Poking around to try to figure out her family history, I find https://books.google.com/books?id=p7I-AAAAYAAJ&pg=PA45 -- an article in West Virginia Historical Magazine. It is over a century old, so it is not a model of high-quality scholarship, but it may help in assembling the traditional version of the history of this family.

posted on Dubois-1959 (merged) by Ellen Smith
Perhaps Henry Louis Gates Jr can enlighten us on this . See Vanmeter-188 https://www.wikitree.com/wiki/Vanmeter-188

Abraham Van Meter appears to be a son of this Henry and Rebecca...

posted on Dubois-1959 (merged) by Beryl Meehan
DuBois-176 and Dubois-1959 have a proposed merge that has been approved by profile managers on both profiles, but there are large discrepancies between the two profiles (place of birth and date of death are very different), and neither profile cites an identifiable source for the main facts. It seems likely that there has been some conflation of details for two different women.

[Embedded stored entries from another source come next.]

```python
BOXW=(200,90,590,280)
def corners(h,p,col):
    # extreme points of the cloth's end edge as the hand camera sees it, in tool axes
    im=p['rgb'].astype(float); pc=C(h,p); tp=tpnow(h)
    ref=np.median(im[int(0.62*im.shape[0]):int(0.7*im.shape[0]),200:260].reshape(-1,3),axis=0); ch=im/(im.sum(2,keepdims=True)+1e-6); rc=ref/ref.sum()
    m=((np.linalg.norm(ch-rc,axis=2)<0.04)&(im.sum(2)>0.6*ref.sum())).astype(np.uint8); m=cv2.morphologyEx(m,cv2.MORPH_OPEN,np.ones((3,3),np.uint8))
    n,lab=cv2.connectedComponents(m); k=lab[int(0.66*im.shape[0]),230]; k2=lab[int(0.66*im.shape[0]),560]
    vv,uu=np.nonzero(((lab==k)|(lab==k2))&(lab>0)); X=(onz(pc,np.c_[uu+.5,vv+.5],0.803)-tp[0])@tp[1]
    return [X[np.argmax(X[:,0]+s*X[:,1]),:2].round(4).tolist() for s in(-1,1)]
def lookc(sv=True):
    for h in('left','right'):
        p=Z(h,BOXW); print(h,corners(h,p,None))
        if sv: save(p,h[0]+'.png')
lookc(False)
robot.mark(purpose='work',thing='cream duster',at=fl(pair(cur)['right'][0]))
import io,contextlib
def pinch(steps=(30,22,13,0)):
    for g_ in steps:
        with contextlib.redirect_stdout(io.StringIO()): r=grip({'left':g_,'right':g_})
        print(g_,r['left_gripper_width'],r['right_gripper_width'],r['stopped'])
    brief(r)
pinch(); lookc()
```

Could the profile creators and managers provide sources (for example, New Paltz Church records) to substantiate the information?

posted by Ellen Smith
http://www.rootsweb.com/~njburlin/inskeep.htm

This Link under Sources does not work.

posted by Chet Snow
She is a Huguenot descendant.

I note there are 2 widely-divergent death dates - is there another source other than an Ancestry Tree for which is correct? Also, shouldn't her current name be Van Meter ? or did these women not take their husbands' surnames after marriage?

posted by Chet Snow
Dubois-1959 and DuBois-176 appear to represent the same person because:

Hi,

These are the same and can be merged thanks !

posted by Bea (Timmerman) Wijma
Dubois-1959 and DuBois-176 do not represent the same person because: different birth dates
posted by John Floyd
Dubois-1959 and DuBois-176 appear to represent the same person because: Please review these potential duplicates.

Thank you. Note the multiple dates of death in bio.

posted by Philip Smith
Dubois-1278 and DuBois-176 appear to represent the same person because: they appear to have the same birth and date, and other vital information are the same.